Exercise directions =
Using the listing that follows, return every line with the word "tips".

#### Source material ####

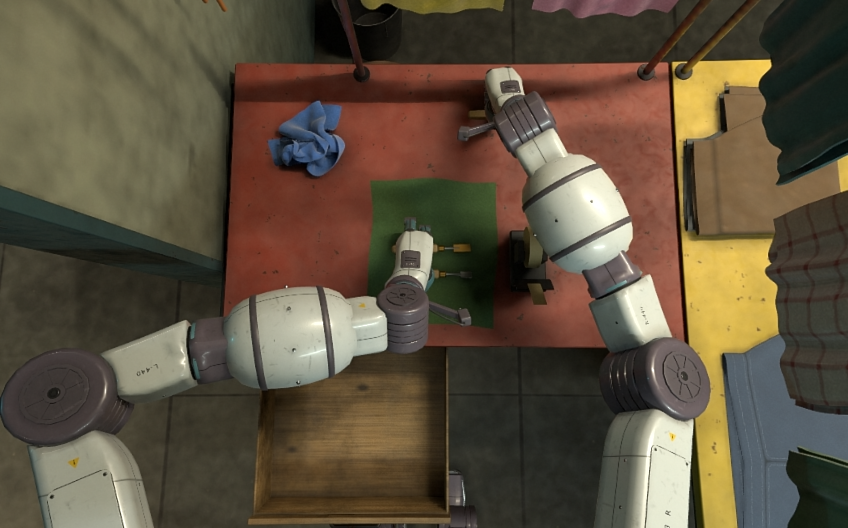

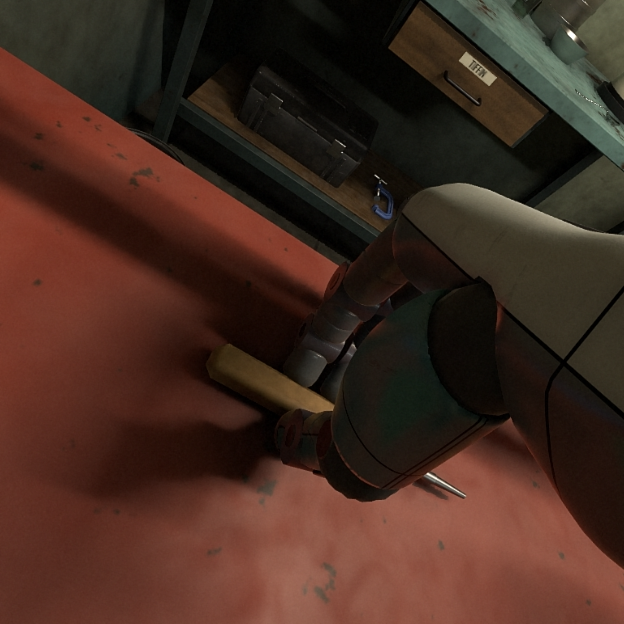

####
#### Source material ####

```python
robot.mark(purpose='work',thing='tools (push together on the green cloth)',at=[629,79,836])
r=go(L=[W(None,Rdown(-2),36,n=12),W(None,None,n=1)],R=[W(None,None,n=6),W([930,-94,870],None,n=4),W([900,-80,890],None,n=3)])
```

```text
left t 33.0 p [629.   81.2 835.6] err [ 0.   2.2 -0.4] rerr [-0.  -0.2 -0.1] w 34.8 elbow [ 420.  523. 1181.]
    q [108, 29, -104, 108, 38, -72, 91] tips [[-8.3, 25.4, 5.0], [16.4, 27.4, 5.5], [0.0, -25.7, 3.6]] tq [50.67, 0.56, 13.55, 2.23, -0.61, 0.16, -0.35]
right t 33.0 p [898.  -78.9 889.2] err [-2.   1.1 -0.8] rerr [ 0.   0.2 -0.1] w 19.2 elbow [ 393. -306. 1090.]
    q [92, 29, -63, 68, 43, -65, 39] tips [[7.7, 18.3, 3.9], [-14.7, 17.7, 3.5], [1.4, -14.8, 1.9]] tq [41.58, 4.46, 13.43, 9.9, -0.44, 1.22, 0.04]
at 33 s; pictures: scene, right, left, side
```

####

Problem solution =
    q [108, 29, -104, 108, 38, -72, 91] tips [[-8.3, 25.4, 5.0], [16.4, 27.4, 5.5], [0.0, -25.7, 3.6]] tq [50.67, 0.56, 13.55, 2.23, -0.61, 0.16, -0.35]
    q [92, 29, -63, 68, 43, -65, 39] tips [[7.7, 18.3, 3.9], [-14.7, 17.7, 3.5], [1.4, -14.8, 1.9]] tq [41.58, 4.46, 13.43, 9.9, -0.44, 1.22, 0.04]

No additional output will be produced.